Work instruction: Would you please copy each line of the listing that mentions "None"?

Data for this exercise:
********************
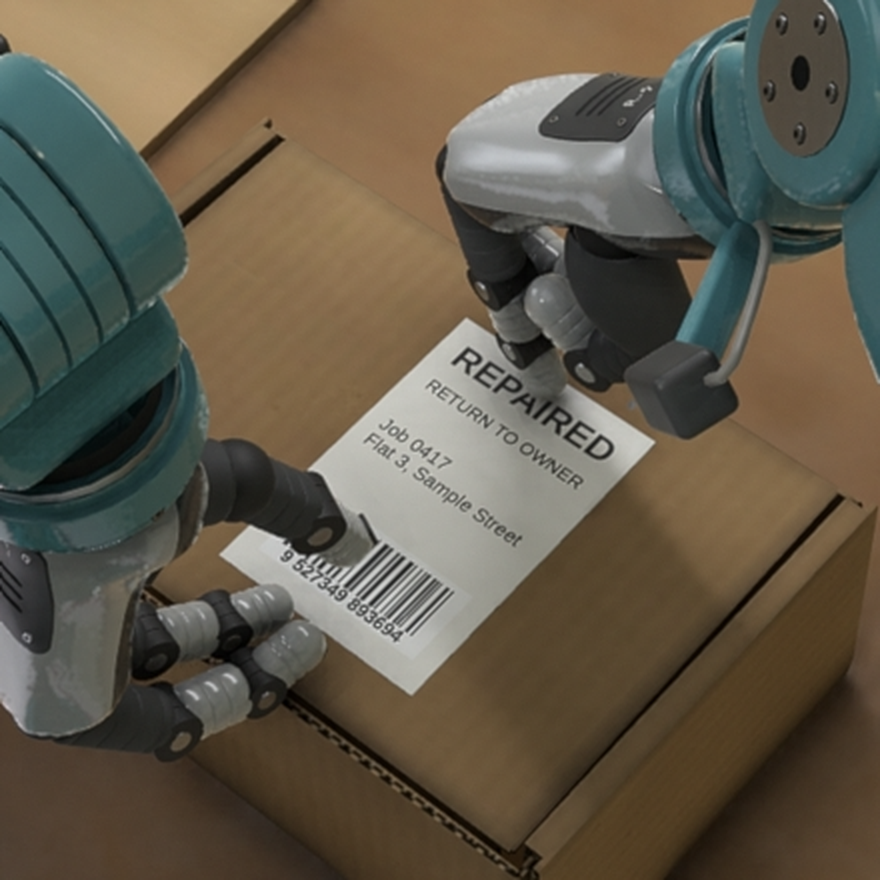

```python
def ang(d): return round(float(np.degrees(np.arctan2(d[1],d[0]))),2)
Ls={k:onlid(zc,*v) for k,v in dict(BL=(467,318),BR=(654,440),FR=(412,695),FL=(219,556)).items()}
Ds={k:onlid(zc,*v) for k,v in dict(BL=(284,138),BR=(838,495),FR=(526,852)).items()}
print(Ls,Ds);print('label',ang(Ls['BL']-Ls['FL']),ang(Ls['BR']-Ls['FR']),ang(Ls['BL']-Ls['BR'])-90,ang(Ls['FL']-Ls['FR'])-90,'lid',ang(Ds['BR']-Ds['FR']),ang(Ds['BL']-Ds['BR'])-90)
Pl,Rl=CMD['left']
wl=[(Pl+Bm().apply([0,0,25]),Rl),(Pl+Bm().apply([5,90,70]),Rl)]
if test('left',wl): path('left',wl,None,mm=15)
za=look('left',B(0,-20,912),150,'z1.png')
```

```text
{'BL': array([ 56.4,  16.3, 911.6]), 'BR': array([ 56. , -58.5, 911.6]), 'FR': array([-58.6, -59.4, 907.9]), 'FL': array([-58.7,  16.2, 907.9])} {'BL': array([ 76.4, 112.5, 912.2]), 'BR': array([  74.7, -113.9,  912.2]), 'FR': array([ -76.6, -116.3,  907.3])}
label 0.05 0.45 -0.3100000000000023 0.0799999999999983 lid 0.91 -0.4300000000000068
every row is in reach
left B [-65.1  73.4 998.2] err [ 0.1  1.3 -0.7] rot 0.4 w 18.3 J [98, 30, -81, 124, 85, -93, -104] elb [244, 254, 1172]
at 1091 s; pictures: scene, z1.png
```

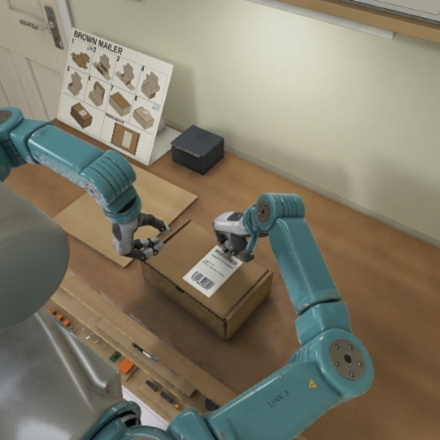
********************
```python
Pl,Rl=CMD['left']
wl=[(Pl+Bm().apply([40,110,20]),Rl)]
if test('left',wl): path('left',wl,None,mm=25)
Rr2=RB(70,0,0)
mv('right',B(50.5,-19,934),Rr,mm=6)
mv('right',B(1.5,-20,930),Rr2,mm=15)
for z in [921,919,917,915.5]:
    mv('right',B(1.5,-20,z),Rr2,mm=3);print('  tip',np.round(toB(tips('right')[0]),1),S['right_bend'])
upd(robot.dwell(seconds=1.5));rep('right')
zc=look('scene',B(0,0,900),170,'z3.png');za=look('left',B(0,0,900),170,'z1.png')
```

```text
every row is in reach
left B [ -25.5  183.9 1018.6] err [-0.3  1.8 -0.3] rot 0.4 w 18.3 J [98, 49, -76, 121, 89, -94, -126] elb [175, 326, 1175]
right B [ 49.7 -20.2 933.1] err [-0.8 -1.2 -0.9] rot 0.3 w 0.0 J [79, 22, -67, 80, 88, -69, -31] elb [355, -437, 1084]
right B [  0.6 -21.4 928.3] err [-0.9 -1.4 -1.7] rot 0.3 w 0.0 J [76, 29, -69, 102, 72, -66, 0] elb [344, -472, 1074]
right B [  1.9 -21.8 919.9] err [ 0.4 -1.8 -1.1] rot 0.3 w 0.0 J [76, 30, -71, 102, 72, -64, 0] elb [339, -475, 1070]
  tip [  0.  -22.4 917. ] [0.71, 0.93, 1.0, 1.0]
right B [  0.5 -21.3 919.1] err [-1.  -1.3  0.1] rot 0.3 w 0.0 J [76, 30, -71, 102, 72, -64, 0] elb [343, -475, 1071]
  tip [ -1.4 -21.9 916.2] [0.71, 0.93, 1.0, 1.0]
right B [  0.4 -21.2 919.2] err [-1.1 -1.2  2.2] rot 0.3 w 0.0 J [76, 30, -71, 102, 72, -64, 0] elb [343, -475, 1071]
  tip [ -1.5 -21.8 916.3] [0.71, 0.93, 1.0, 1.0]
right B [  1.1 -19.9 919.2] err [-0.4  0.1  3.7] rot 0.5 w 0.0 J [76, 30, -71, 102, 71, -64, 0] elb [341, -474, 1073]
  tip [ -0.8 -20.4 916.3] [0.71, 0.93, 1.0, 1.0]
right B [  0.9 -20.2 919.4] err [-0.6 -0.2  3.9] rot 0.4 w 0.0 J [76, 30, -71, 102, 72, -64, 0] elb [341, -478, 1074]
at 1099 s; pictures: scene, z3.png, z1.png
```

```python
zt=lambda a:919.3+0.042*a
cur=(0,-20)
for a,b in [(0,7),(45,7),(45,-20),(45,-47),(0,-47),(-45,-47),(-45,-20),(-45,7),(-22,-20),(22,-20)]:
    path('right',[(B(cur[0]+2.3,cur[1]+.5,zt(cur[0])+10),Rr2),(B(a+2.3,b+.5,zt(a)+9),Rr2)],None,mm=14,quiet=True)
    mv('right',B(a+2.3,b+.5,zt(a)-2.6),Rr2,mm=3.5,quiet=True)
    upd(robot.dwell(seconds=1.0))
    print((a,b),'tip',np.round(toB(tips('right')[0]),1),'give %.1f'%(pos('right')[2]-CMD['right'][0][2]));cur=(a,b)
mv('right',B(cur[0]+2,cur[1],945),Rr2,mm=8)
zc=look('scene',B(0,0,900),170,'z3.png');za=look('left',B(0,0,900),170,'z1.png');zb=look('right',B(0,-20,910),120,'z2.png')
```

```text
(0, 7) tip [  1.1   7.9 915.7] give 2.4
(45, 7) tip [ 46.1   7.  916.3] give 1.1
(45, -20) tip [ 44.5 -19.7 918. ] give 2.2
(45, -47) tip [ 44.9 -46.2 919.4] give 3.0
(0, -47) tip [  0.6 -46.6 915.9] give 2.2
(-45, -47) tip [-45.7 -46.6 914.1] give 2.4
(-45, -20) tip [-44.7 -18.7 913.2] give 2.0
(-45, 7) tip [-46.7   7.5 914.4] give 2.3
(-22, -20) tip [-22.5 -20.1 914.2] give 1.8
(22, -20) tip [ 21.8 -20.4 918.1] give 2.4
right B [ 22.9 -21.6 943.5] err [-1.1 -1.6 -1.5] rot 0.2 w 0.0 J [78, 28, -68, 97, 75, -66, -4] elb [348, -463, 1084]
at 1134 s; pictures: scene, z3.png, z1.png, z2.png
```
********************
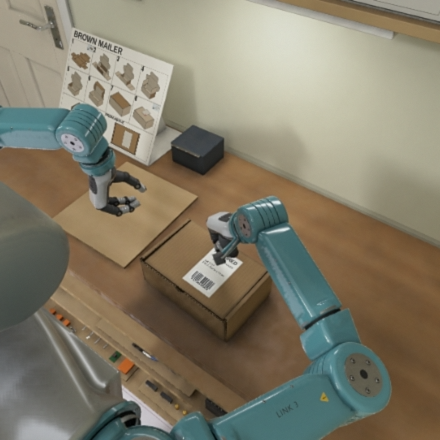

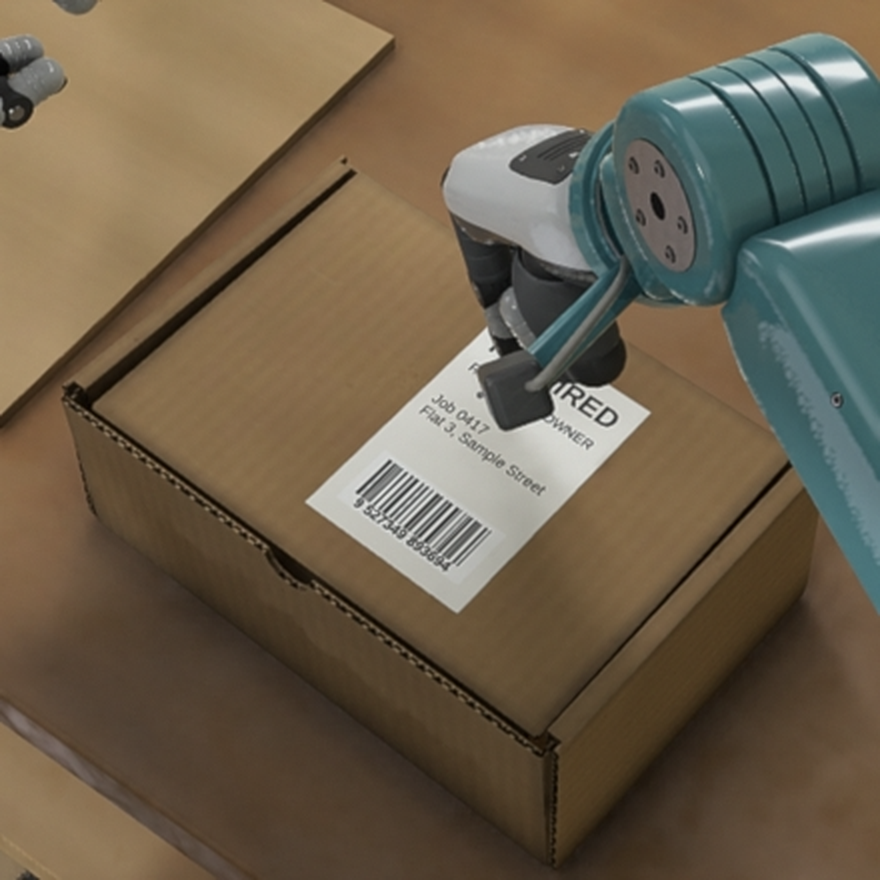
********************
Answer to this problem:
if test('left',wl): path('left',wl,None,mm=15)
if test('left',wl): path('left',wl,None,mm=25)
    path('right',[(B(cur[0]+2.3,cur[1]+.5,zt(cur[0])+10),Rr2),(B(a+2.3,b+.5,zt(a)+9),Rr2)],None,mm=14,quiet=True)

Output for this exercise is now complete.